碁盤斬りのたけおのネタバレレビュー・内容・結末

碁盤斬り(2024年製作の映画)
4.6

このレビューはネタバレを含みます

最高でした!
時代劇で描く武士ならではの気概と、その家族の覚悟、現代に通じる人情。
今、描くべき、今見たい時代劇を白石監督が作ってくれた。

彦根藩の進物係だったが、汚名を着せられクビになり、江戸へ流れ着いた浪人者の柳田(草彅剛)と、娘お絹(清原果耶)が質素に暮らしている。
前半は囲碁
後半は復讐劇

光の使い方が素晴らしく、碁石の美しさや表情の明暗をうまく使いながら、陰陽、善悪、心の変化も巧みに表現されていて、前半の囲碁の対局のシーンなど、囲碁好きにはうなるようなシーンだとしても、囲碁がわからない自分には退屈になりがちなところを、飽きさせず、集中させて見せる凄さがあった。
囲碁のことも、わかった気にさせてくれた。
昼も夕も夜も、長屋の湿っぽさも、大旦那の美しい庭も、遊郭の明暗も、復讐に燃える怒りの炎も、光と音が絶妙で、全体的に暗く陰気に映りそうなところが、派手さはなくとも、ヒリヒリ伝わる緊張感、役者の表情の変化に引き付けられる演出、時代劇特有の暗めの映像が、静かな怒りを感じさせ、明るいシーンでの心の平穏が、最大限に光量を落とすことで際立っていて、柳田親娘の清潔感が溢れ出ていた。

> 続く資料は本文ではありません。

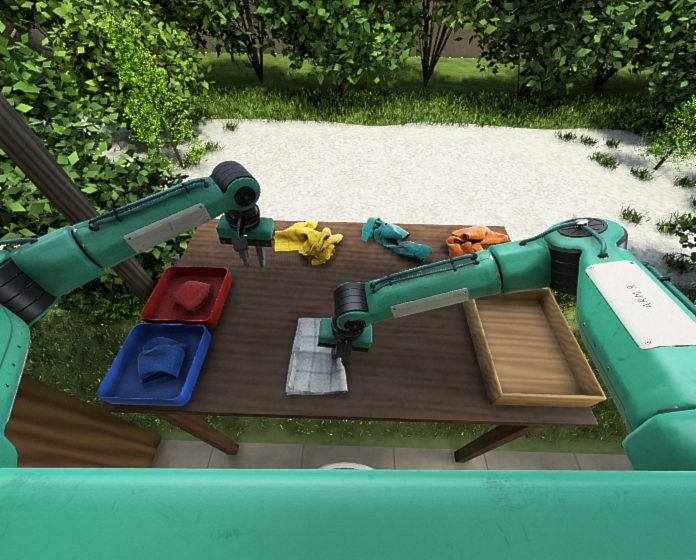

落語がベースらしいが、ストーリーも演出も素晴らしく、
登場人物の描写が丁寧だが、くどくないのが良かった。
ダラダラと感じさせないくらいの拡がりにして、全登場人物が、何故?そんな行動をするのか?の動機が良くわかる絶妙な長さにしていた。
柳田親娘、質屋の大旦那(國村隼)、その奉公人弥吉(中川大志)、遊郭の女将(小泉今日子)、この5人をきっちり描くことで、50両盗んだかどうかの濡れ衣、お絹を預かる遊郭の女将など、大事なシーンが古臭い時代劇の話にならなかった。
扱うのは江戸時代の話なのに、現代に通じるリアルなものとして、こちらに突き刺さってくる。

ただ、敵の柴田(斎藤工)はもう少し詳しく表現してほしかった…
めちゃくちゃ悪い奴で卑怯者のように見えていたのに、最後には、仲間のことを思っている男になっていたのが…
物事には裏表があって、善き行いが必ずしも全ての人にとって善きことではないと伝えたいのはわかるが、最後のやり取りと、掛け軸を売っていなかったってことだけで伝えるのは、素晴らしい話だけに惜しい気がした。

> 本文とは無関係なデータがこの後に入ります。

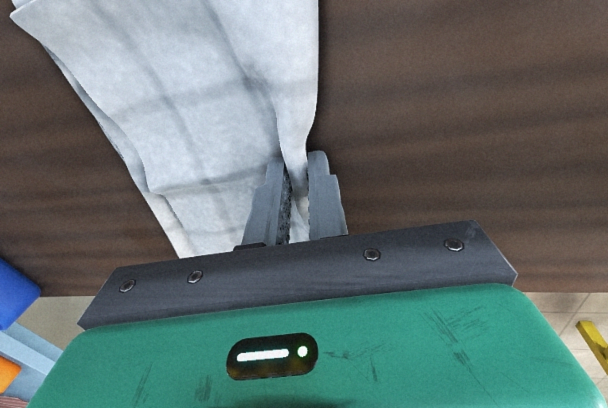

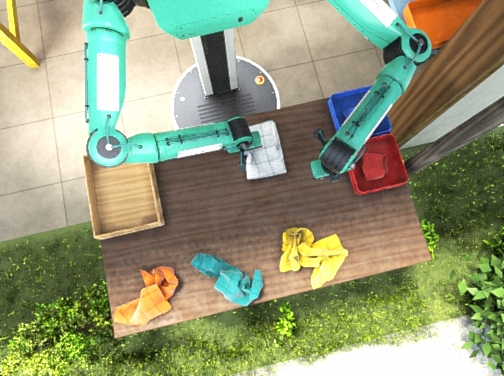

時代劇ってこんなものって、従来の型にはまらず、現代の感覚をもって、江戸時代を描く凄さを感じさせる映画だった。

それと、5年前?彦根藩時代の因縁を描くとき、画質が粗く、昔の映像にする演出も、分かりやすく良かった。

囲碁に詳しければ、もっと、楽しめただろうし、最後の迫真の殺陣も、これまでの囲碁の打ち筋を活かした演出になっていたのかな?と思うと、自分の無知が残念だった。